Simeon Hebrew
Simeon Hebrew July 4th, 2022
bioinformatics intern

My Internship journey

My Internship journey

My name is Simeon Hebrew, currently in my first year of my Masters program in Life Sciences and Health (Genetics, Genomics, Epigenetics and Evolution track) at Université Paris-Saclay in France.

During my final year of undergraduate studies, I was excited to learn about the existence of an intersection between computational methods and biological data; so much in fact that I ended up taking an in silico approach to my final year project.

In effort to fulfill this emerging curiosity, I pursued a self-teaching schedule majorly on the foundational concepts of programming in languages which are renowned in the bioinformatics community such as perl and python. This coincided with my timely acceptance into the EANBiT Bioinformatics incubation program based at the International Centre of Insect Physiology and Ecology (ICIPE) which presented the perfect opportunity for me to solidify the self-taught introductory elements as well as learn and apply new knowledge on bioinformatics under the guidance of experienced instructors. To achieve this, I developed a roadmap which enabled me to prioritize my areas of learning in tandem with the proposed internship timeline . These were divided into learning collaborative and version control tools, understanding programming frameworks such as Bash and python, analyzing genomic data using dedicated tools and finally applying the mentioned aspects in an assigned mini-project. This was supplemented by key modules such as navigating high performance computing environments, workflow management platforms such as Galaxy and Nextflow, journal club presentations that allowed us to practise scientific delivery of published research and the concept of open science. As steep as the learning curve was in the time allocated, the journey was priceless. The challenges encountered offered an ideal opportunity to harness problem-solving skills both individually and collectively with my colleagues.

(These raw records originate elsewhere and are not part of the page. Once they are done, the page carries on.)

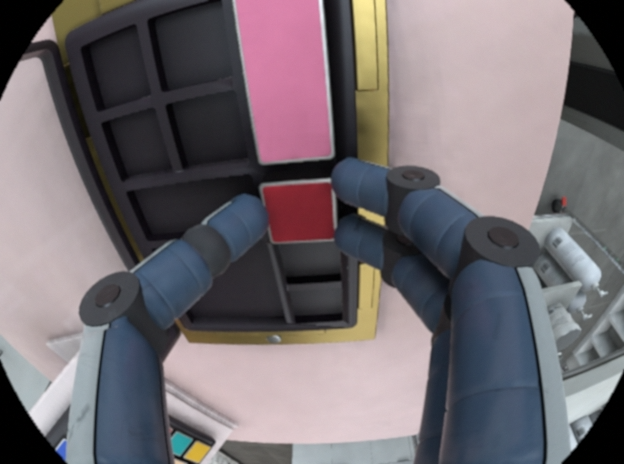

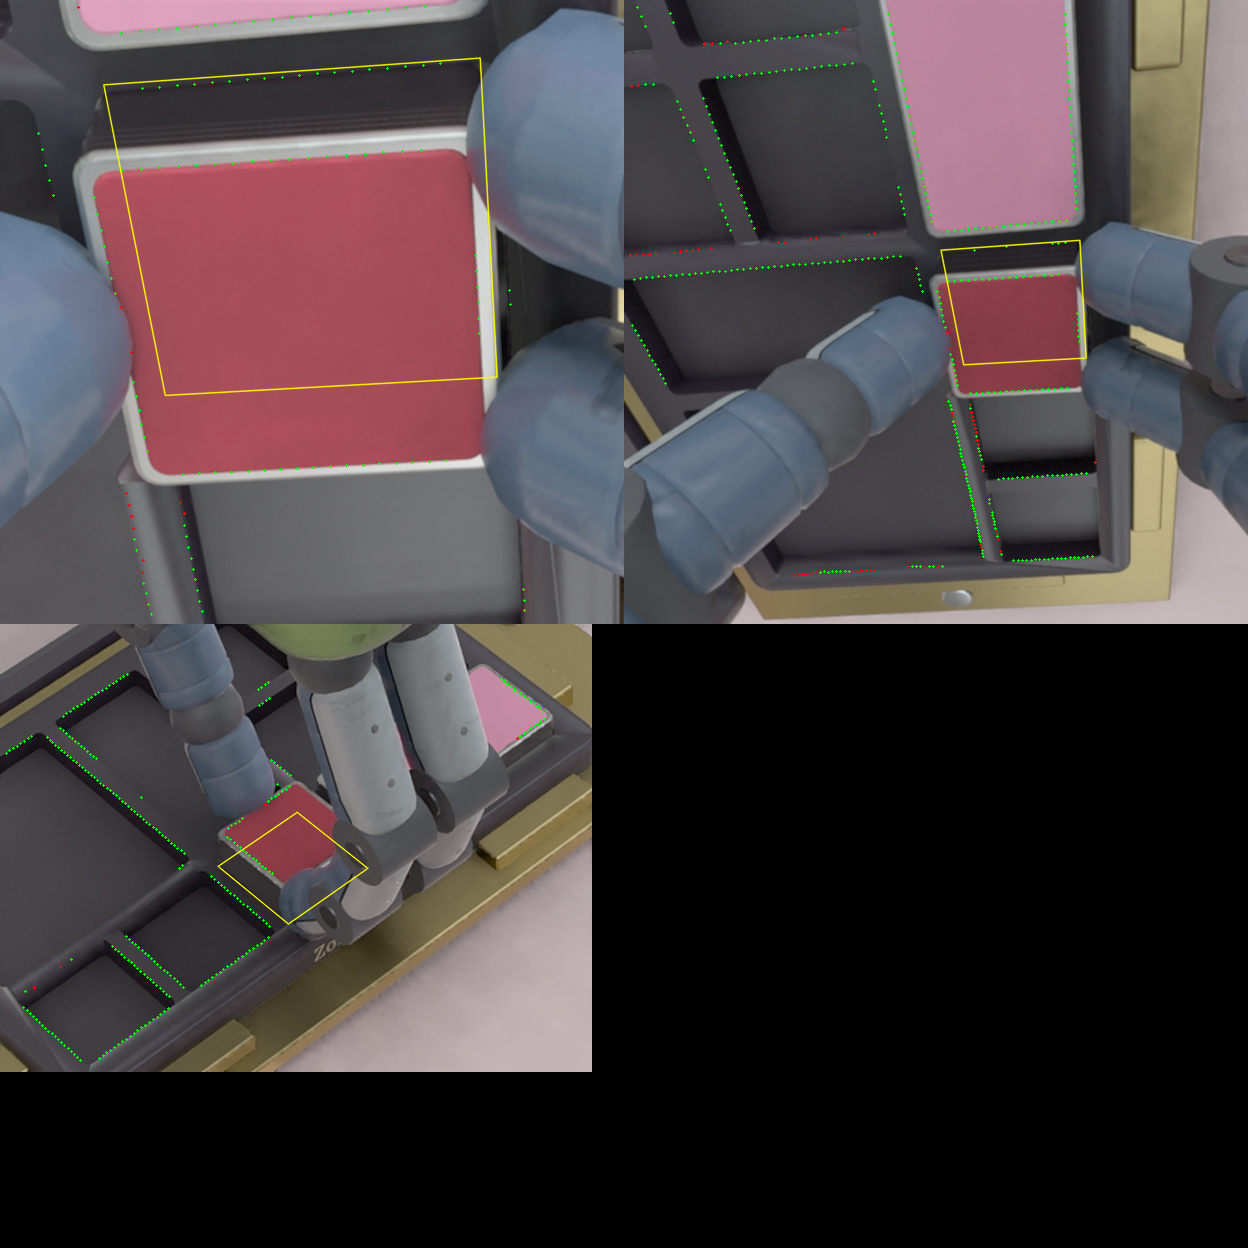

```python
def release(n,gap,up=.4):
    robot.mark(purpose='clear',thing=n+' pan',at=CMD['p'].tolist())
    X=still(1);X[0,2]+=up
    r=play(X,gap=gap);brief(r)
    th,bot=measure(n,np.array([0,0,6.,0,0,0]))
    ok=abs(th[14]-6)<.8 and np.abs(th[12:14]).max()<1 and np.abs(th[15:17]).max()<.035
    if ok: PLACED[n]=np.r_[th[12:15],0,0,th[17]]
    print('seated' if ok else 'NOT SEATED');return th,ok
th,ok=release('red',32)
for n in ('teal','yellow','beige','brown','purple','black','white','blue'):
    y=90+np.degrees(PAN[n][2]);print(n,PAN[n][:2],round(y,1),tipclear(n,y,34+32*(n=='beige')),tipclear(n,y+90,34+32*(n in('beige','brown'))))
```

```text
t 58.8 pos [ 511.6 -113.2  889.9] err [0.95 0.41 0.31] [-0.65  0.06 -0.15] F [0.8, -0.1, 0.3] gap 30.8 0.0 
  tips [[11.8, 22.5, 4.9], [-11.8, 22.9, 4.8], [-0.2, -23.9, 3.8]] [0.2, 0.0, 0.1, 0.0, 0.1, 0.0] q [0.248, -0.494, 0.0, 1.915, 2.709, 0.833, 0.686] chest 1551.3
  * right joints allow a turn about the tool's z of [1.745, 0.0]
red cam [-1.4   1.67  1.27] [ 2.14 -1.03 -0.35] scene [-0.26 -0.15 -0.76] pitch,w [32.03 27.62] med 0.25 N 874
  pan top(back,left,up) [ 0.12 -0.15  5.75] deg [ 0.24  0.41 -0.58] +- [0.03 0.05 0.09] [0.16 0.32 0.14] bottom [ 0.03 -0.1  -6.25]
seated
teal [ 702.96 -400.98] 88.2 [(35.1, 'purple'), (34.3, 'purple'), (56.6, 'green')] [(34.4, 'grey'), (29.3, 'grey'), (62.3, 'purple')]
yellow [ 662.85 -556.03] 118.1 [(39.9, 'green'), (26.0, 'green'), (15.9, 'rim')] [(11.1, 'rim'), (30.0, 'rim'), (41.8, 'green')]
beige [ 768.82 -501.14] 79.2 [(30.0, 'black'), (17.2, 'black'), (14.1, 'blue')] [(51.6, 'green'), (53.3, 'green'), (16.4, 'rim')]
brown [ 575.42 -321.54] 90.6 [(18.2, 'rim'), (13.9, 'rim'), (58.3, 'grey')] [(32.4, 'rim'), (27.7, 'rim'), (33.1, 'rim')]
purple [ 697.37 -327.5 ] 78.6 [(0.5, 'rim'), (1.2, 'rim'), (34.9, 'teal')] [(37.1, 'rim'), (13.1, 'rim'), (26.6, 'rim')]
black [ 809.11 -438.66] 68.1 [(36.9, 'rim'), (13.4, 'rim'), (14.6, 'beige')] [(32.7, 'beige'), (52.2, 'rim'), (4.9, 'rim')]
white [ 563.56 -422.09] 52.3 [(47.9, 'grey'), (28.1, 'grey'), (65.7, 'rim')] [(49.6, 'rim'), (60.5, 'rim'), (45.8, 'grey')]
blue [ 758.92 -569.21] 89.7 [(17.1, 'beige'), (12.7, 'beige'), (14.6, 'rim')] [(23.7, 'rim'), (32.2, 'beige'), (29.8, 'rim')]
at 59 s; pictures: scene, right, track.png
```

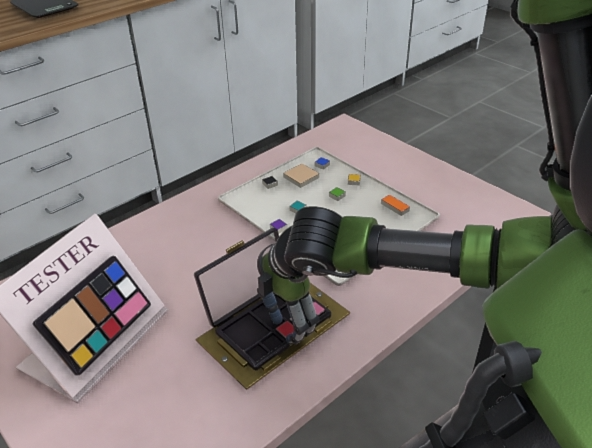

The perfect measure of skill-retention was the mini-project that we (Rose and I) were tasked with that aimed to examine the role of sylvatic transmission of African Animal Trypanosomiasis in livestock by quantifying wildlife-to-livestock transmission in Shimba Hills National Park by genotyping individual parasites using Whole Genome Sequencing (WGS) data analysis. Collaborative working was one of the primary skills that I enhanced during this period. It was essential to completely understand the scope of the project, split tasks, set short-term goals and work towards the realization of these goals. This was complemented by a reinforcement in skills such as how to benchmark bioinformatics tools for analysis , developing reproducible workflows using Nextflow, data visualization using R and scientific reporting. During this time, I had the chance to offer assistance to bioinformatics novels that had enrolled into the Introduction to Bioinformatics course organized by H3ABionet and this served as a helpful platform to share the knowledge I had acquired.

This internship proved to greatly influence my academic and career progression as I inclined towards looking for postgraduate opportunities that were centered on genomics and bioinformatics.Fortunately enough, I was accepted into the earlier mentioned Masters program and so far, I have thoroughly applied the skills I obtained during my internship to actively participate in bioinformatics lectures and practical sessions. I have also used tools such as R to analyze data in wet-lab settings hence proving the universality of the language. This experience not only helped me get accepted to a Masters program, but also gave me confidence to take up bioinformatics-oriented projects such as my current Masters internship which is based on using ATAC-Seq to characterize the regulatory epigenetic landscape of Platynereis dumerilii during its posterior regeneration.

I am looking forward to seeing what lies ahead as I continue improving my computational skills and understanding how to continuously apply them in the context of biological data analysis.